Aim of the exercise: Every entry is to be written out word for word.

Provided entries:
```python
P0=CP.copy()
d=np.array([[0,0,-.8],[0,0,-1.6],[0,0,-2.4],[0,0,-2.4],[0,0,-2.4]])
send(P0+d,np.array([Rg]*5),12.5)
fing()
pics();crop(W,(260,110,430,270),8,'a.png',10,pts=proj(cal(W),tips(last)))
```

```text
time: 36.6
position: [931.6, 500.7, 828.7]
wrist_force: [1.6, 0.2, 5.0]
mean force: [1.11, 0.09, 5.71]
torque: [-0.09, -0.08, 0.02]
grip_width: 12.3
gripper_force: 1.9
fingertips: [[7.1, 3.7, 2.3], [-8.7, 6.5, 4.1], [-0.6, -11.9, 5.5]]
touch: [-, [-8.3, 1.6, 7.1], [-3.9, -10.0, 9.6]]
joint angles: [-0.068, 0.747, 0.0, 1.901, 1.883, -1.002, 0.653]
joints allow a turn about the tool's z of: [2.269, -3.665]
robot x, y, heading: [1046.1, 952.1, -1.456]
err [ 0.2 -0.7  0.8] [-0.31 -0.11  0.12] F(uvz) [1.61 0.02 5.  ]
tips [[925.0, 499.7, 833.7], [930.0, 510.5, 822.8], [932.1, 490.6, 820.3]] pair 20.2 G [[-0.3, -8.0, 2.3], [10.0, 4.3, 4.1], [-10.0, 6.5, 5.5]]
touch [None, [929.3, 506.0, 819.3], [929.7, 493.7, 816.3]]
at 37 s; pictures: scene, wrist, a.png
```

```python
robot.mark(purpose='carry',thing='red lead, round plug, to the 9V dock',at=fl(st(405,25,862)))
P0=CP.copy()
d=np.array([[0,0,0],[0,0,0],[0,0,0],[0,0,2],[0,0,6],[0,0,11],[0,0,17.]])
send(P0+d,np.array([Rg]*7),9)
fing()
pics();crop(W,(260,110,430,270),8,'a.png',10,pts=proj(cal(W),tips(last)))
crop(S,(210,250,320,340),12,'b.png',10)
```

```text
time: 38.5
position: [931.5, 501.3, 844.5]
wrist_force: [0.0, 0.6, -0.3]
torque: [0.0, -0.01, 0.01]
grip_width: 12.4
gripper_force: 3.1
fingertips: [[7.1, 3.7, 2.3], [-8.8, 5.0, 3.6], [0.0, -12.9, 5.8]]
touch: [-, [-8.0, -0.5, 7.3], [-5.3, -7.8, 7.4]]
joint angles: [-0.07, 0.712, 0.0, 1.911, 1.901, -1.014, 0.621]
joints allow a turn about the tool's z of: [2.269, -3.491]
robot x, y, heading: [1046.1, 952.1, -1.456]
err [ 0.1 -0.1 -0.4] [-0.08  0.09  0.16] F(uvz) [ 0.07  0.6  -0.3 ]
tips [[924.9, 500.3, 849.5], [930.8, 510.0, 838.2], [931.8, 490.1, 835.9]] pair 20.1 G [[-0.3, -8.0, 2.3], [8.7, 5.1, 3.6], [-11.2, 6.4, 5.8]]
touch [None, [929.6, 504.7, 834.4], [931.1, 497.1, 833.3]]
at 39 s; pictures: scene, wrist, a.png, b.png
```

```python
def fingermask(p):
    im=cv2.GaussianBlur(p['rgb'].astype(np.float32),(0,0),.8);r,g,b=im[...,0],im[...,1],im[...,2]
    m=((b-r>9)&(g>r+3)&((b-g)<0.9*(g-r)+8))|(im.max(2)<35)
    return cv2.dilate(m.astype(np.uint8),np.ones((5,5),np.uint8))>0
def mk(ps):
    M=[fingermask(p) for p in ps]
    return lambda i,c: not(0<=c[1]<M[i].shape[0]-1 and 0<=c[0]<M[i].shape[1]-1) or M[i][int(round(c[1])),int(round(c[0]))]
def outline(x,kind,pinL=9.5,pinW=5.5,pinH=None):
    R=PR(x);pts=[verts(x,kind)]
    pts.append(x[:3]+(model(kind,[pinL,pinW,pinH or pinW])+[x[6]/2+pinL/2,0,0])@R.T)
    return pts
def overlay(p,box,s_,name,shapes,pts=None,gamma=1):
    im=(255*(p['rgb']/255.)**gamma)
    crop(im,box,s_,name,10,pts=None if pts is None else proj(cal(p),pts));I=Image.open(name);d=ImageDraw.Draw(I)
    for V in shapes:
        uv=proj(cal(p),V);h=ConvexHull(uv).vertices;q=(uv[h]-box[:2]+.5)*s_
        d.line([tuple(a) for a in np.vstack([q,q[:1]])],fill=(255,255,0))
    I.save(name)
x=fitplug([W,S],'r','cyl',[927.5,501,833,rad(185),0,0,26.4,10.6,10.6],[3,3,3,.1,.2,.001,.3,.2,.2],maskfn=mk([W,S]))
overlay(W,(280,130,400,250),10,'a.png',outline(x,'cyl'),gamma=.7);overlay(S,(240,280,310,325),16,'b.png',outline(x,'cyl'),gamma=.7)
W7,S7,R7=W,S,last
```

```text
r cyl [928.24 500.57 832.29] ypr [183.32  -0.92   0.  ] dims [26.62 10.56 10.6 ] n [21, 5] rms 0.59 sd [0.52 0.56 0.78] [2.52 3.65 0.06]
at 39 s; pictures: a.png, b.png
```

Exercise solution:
```python
P0=CP.copy()
d=np.array([[0,0,-.8],[0,0,-1.6],[0,0,-2.4],[0,0,-2.4],[0,0,-2.4]])
send(P0+d,np.array([Rg]*5),12.5)
fing()
pics();crop(W,(260,110,430,270),8,'a.png',10,pts=proj(cal(W),tips(last)))
```

```text
time: 36.6
position: [931.6, 500.7, 828.7]
wrist_force: [1.6, 0.2, 5.0]
mean force: [1.11, 0.09, 5.71]
torque: [-0.09, -0.08, 0.02]
grip_width: 12.3
gripper_force: 1.9
fingertips: [[7.1, 3.7, 2.3], [-8.7, 6.5, 4.1], [-0.6, -11.9, 5.5]]
touch: [-, [-8.3, 1.6, 7.1], [-3.9, -10.0, 9.6]]
joint angles: [-0.068, 0.747, 0.0, 1.901, 1.883, -1.002, 0.653]
joints allow a turn about the tool's z of: [2.269, -3.665]
robot x, y, heading: [1046.1, 952.1, -1.456]
err [ 0.2 -0.7  0.8] [-0.31 -0.11  0.12] F(uvz) [1.61 0.02 5.  ]
tips [[925.0, 499.7, 833.7], [930.0, 510.5, 822.8], [932.1, 490.6, 820.3]] pair 20.2 G [[-0.3, -8.0, 2.3], [10.0, 4.3, 4.1], [-10.0, 6.5, 5.5]]
touch [None, [929.3, 506.0, 819.3], [929.7, 493.7, 816.3]]
at 37 s; pictures: scene, wrist, a.png
```

```python
robot.mark(purpose='carry',thing='red lead, round plug, to the 9V dock',at=fl(st(405,25,862)))
P0=CP.copy()
d=np.array([[0,0,0],[0,0,0],[0,0,0],[0,0,2],[0,0,6],[0,0,11],[0,0,17.]])
send(P0+d,np.array([Rg]*7),9)
fing()
pics();crop(W,(260,110,430,270),8,'a.png',10,pts=proj(cal(W),tips(last)))
crop(S,(210,250,320,340),12,'b.png',10)
```

```text
time: 38.5
position: [931.5, 501.3, 844.5]
wrist_force: [0.0, 0.6, -0.3]
torque: [0.0, -0.01, 0.01]
grip_width: 12.4
gripper_force: 3.1
fingertips: [[7.1, 3.7, 2.3], [-8.8, 5.0, 3.6], [0.0, -12.9, 5.8]]
touch: [-, [-8.0, -0.5, 7.3], [-5.3, -7.8, 7.4]]
joint angles: [-0.07, 0.712, 0.0, 1.911, 1.901, -1.014, 0.621]
joints allow a turn about the tool's z of: [2.269, -3.491]
robot x, y, heading: [1046.1, 952.1, -1.456]
err [ 0.1 -0.1 -0.4] [-0.08  0.09  0.16] F(uvz) [ 0.07  0.6  -0.3 ]
tips [[924.9, 500.3, 849.5], [930.8, 510.0, 838.2], [931.8, 490.1, 835.9]] pair 20.1 G [[-0.3, -8.0, 2.3], [8.7, 5.1, 3.6], [-11.2, 6.4, 5.8]]
touch [None, [929.6, 504.7, 834.4], [931.1, 497.1, 833.3]]
at 39 s; pictures: scene, wrist, a.png, b.png
```

```python
def fingermask(p):
    im=cv2.GaussianBlur(p['rgb'].astype(np.float32),(0,0),.8);r,g,b=im[...,0],im[...,1],im[...,2]
    m=((b-r>9)&(g>r+3)&((b-g)<0.9*(g-r)+8))|(im.max(2)<35)
    return cv2.dilate(m.astype(np.uint8),np.ones((5,5),np.uint8))>0
def mk(ps):
    M=[fingermask(p) for p in ps]
    return lambda i,c: not(0<=c[1]<M[i].shape[0]-1 and 0<=c[0]<M[i].shape[1]-1) or M[i][int(round(c[1])),int(round(c[0]))]
def outline(x,kind,pinL=9.5,pinW=5.5,pinH=None):
    R=PR(x);pts=[verts(x,kind)]
    pts.append(x[:3]+(model(kind,[pinL,pinW,pinH or pinW])+[x[6]/2+pinL/2,0,0])@R.T)
    return pts
def overlay(p,box,s_,name,shapes,pts=None,gamma=1):
    im=(255*(p['rgb']/255.)**gamma)
    crop(im,box,s_,name,10,pts=None if pts is None else proj(cal(p),pts));I=Image.open(name);d=ImageDraw.Draw(I)
    for V in shapes:
        uv=proj(cal(p),V);h=ConvexHull(uv).vertices;q=(uv[h]-box[:2]+.5)*s_
        d.line([tuple(a) for a in np.vstack([q,q[:1]])],fill=(255,255,0))
    I.save(name)
x=fitplug([W,S],'r','cyl',[927.5,501,833,rad(185),0,0,26.4,10.6,10.6],[3,3,3,.1,.2,.001,.3,.2,.2],maskfn=mk([W,S]))
overlay(W,(280,130,400,250),10,'a.png',outline(x,'cyl'),gamma=.7);overlay(S,(240,280,310,325),16,'b.png',outline(x,'cyl'),gamma=.7)
W7,S7,R7=W,S,last
```

```text
r cyl [928.24 500.57 832.29] ypr [183.32  -0.92   0.  ] dims [26.62 10.56 10.6 ] n [21, 5] rms 0.59 sd [0.52 0.56 0.78] [2.52 3.65 0.06]
at 39 s; pictures: a.png, b.png
```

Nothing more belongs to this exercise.